До дебюта Константин Сергеевич не раз вызывал к себе молодого дирижера и расспрашивал, как идут репетиции. Он подолгу учил его тайнам расслабления мышц, борьбе с непроизвольным мышечным напряжением и в пример ставил кошку, которая, ложась на песок, оставляет отпечаток всего своего тела. Еще до дебюта и потом, когда Алексей Федорович вел спектакль, Станиславский заставлял его на репетициях танцевать все танцы из «Онегина» вместе с артистами. Алексей Федорович с великим удовольствием танцевал оба бала и даже получил одобрение балетмейстера Поспехина, на что, смеясь, ответил: «На то я чуточку поляк, а они народ танцующий».
Иногда встречи происходили в обстановке отдыха, Константин Сергеевич просто беседовал и делился воспоминаниями. Как-то он потряс Алексея Федоровича рассказом, как в холодный ветреный день ехал на извозчике и, приближаясь к мосту через Москву-реку, увидел стоящего в воде человека. Человек был в пальто, вода достигала ему до подмышек. И вдруг Константин Сергеевич с удивлением узнал Петра Ильича Чайковского. С искаженным лицом Петр Ильич медлил окончательно погрузиться в воду, Станиславский с извозчиком бросились к нему и вытащили не сопротивлявшегося Чайковского. Извозчик во весь опор погнал лошадь и привез к Константину Сергеевичу окоченевшего, мокрого Петра Ильича. Здесь его отпаивали коньяком, горячим чаем, надели всё сухое и, отогрев, закутав в шубу, повезли домой. Петр Ильич молчал и всё дрожал. Это была попытка самоубийства Петра Ильича после злосчастной его женитьбы. Вот, оказывается, кому потомство обязано его жизнью и спасением. Чайковский долго после этого болел и не скоро оправился. Трепетно и страстно прозвучал этот рассказ-воспоминание в затемненном кабинете Константина Сергеевича[33].

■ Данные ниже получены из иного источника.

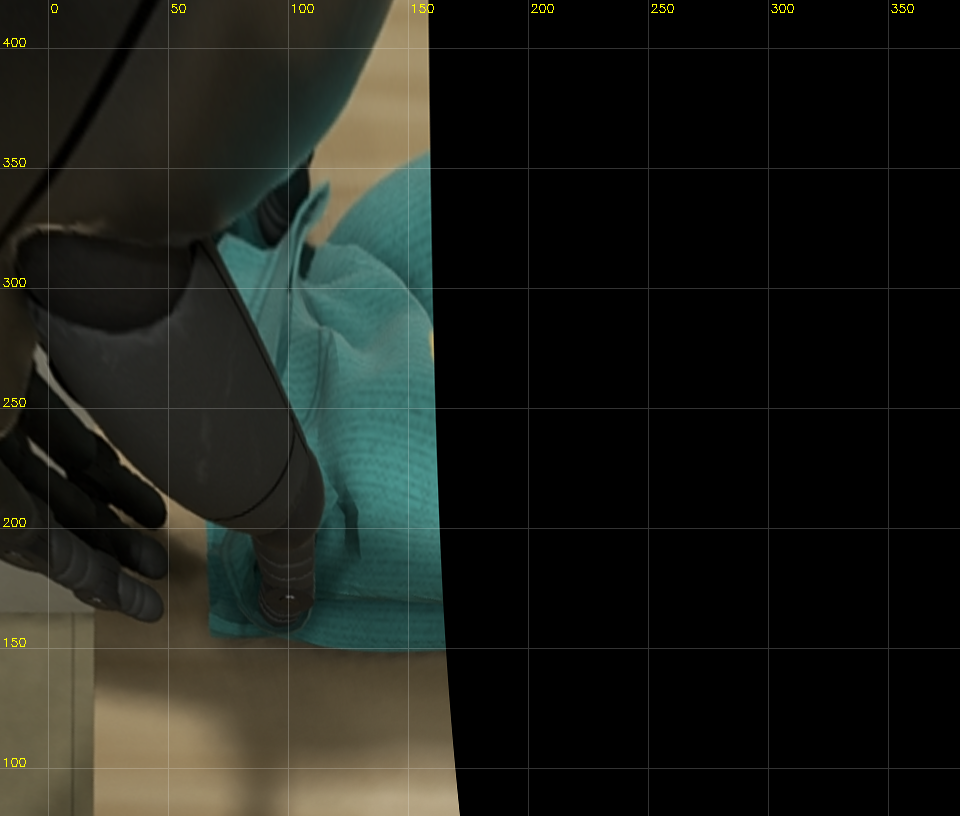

Настал наконец счастливейший, долгожданный для Алексея Федоровича день встречи с Вячеславом Ивановичем Суком. Он был торжественно представлен своему кумиру, и вскоре Вячеслав Иванович положил ему руки на плечи и с милым чешским акцентом сказал: «Дайте мне на вас посмотреть поближе. Да, у вас хорошее лицо. У дирижера должно быть хорошее лицо». У него у самого было лицо, которое хотелось расцеловать, милое, бесконечно доброе и светлое. Через некоторое время он сказал: «Говорят, что вы подражаете мне. Я сам десять лет подражал Направнику».
Репетируя перед спектаклем у Станиславского, Сук поставил Алексея Федоровича справа у барьера оркестровой ямы и в каких-то местах поворачивался к нему, кивая головой, обращая его внимание, как надо дирижировать данным местом. Спектакль с Суком был праздником для артистов театра и для Москвы. Дирижерский пульт был обвит цветами, Сук дирижировал сидя.
Знаменитый дирижер приглашал Козловского к себе домой (познакомил со своим попугаем, который кричал: «Сук, браво!»), расспрашивал, у кого и в каких объемах Алексей Федорович проходил строгий стиль – «А я проходил только по Беллерману», рассказывал о своих волнениях перед выступлениями и как каждый раз принимает валерьянку перед увертюрой к «Руслану и Людмиле». Присутствовал он и на последних репетициях дебютанта, а на самом дебюте из-за внезапной болезни быть не смог, но в каждом антракте справлялся по телефону, как чувствует себя дирижер и как ведет спектакль. Заканчивал всегда: «Я рад. Я за него спокоен». Позднее он говорил: «Я его крестный папа».
Дебют Алексея Федоровича прошел отлично. Оркестр и певцы приняли его сразу. Вечер его первого спектакля был отмечен большим количеством особых слушателей. Кроме его профессоров – Мясковского, Василенко, Жиляева, Конюса и, конечно, Хессина, было много музыкантов и композиторов разных поколений и студентов Консерватории. Козловский приобрел себе внезапно много друзей в среде музыкальной и художественной Москвы. На спектаклях «Онегина» стало традицией у публики встречать его аплодисментами после «Ларинского бала». Константин Сергеевич хмурился – это было против «студийных правил», – но публике не прикажешь. В это время Алексей Козловский близко сошелся с Львом Книппером, подружился с Половинкиным (одним из самых блестящих остроумцев музыкальной Москвы), трудным Мосоловым и Николаем Раковым.